Introducción
Cuando la prestación debida no se cumple en tiempo y forma el deudor de una obligación se convierte en incumplidor. Las normas jurídicas dan derecho al acreedor a procurar la satisfacción de la misma prestación originaria más otras que compensen los daños derivados del cumplimiento tardío.
Cuando la prestación originaria no se obtiene, el acreedor tiene derecho a lograr una prestación sustitutiva equivalente más la reparación de los daños moratorios.
Cuando el deudor no repara voluntariamente el daño derivado de su incumplimiento, el acreedor tiene el derecho de satisfacción coactiva o forzada sobre el patrimonio del deudor. Pero para que ello suceda existen dos formas:
1. Forma ordinaria o ejecución individual.
2. Forma especial o ejecución colectiva.
EJECUCIÓN INDIVIDUAL
La forma ordinaria como el acreedor requiere de los órganos judiciales la protección de sus derechos es mediante alguno de los procedimientos de ejecución o juicios ejecutivos individuales.
Cada acreedor procura individualmente obtener el cobro de su crédito mediante la liquidación judicial de alguno o algunos bienes del deudor incumplidor. Mientras los bienes ejecutados por los diferentes acreedores no sean los mismos, y existan bienes suficientes para que todos logren el cobro forzado, las distintas ejecuciones individuales siguen por caminos separados y sin punto de contacto.
Otras veces ocurre que los bienes del deudor son insuficientes para afrontar la totalidad de los créditos cuyos titulares han promovido ejecuciones individuales. De esta manera se da una convergencia que da lugar a la concurrencia de varios acreedores que compiten sobre un mismo producto.
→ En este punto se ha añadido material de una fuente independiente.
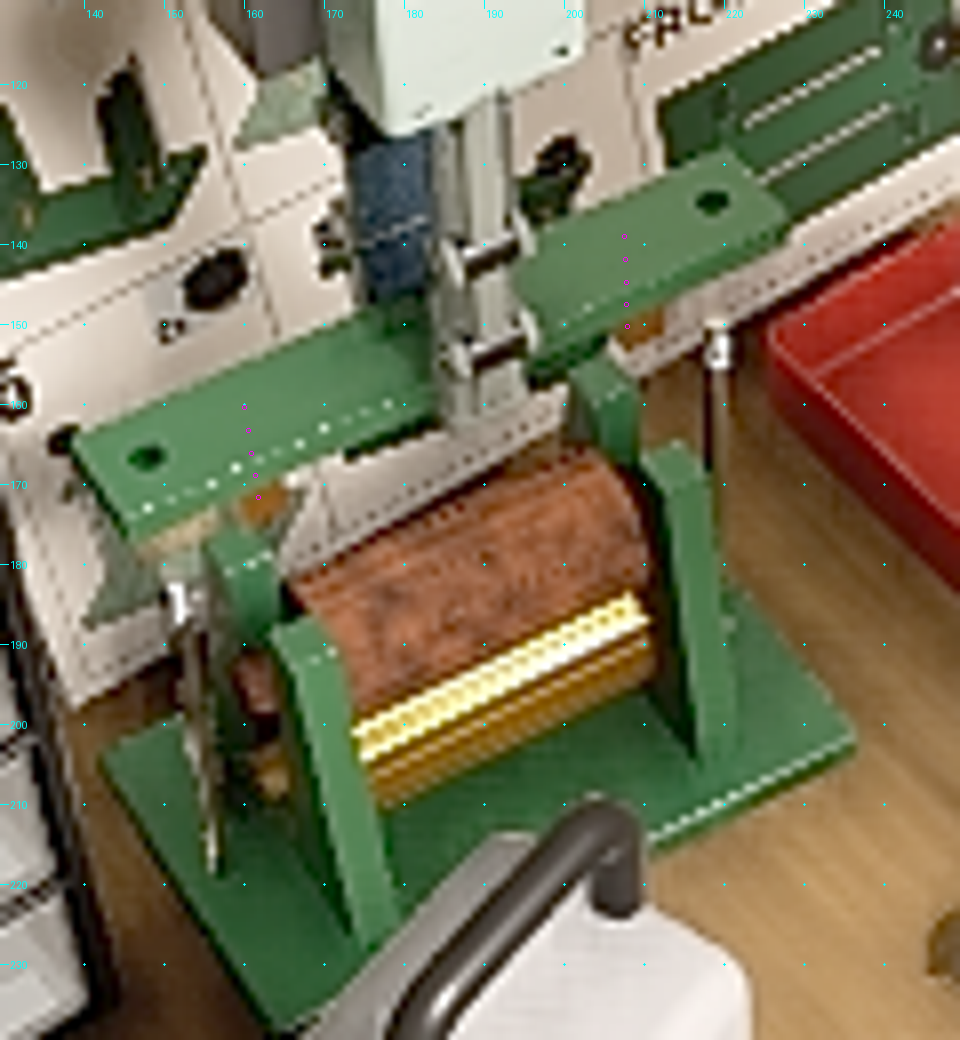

Si esto sucede hay que atender a la jerarquía de los diferentes créditos, según los privilegios que pudieran tener. La regla del reparto en los casos de concurrencia dentro de las ejecuciones individuales se expresa con la formula prior in tempore potior in iure (primero en el tiempo, mejor en el derecho). Esto significa que el acreedor que cauteló antes que los demás el bien o bienes cuyo producto escaso se disputa se encontrará en una mejor situación de cobro respecto de los demás acreedores.
EJECUCIÓN COLECTIVA
En la ejecución colectiva el deudor debe enfrentarse con todos sus acreedores. En la quiebra todos los bienes del deudor se liquidan para distribuir el producto de la venta entre todos los acreedores.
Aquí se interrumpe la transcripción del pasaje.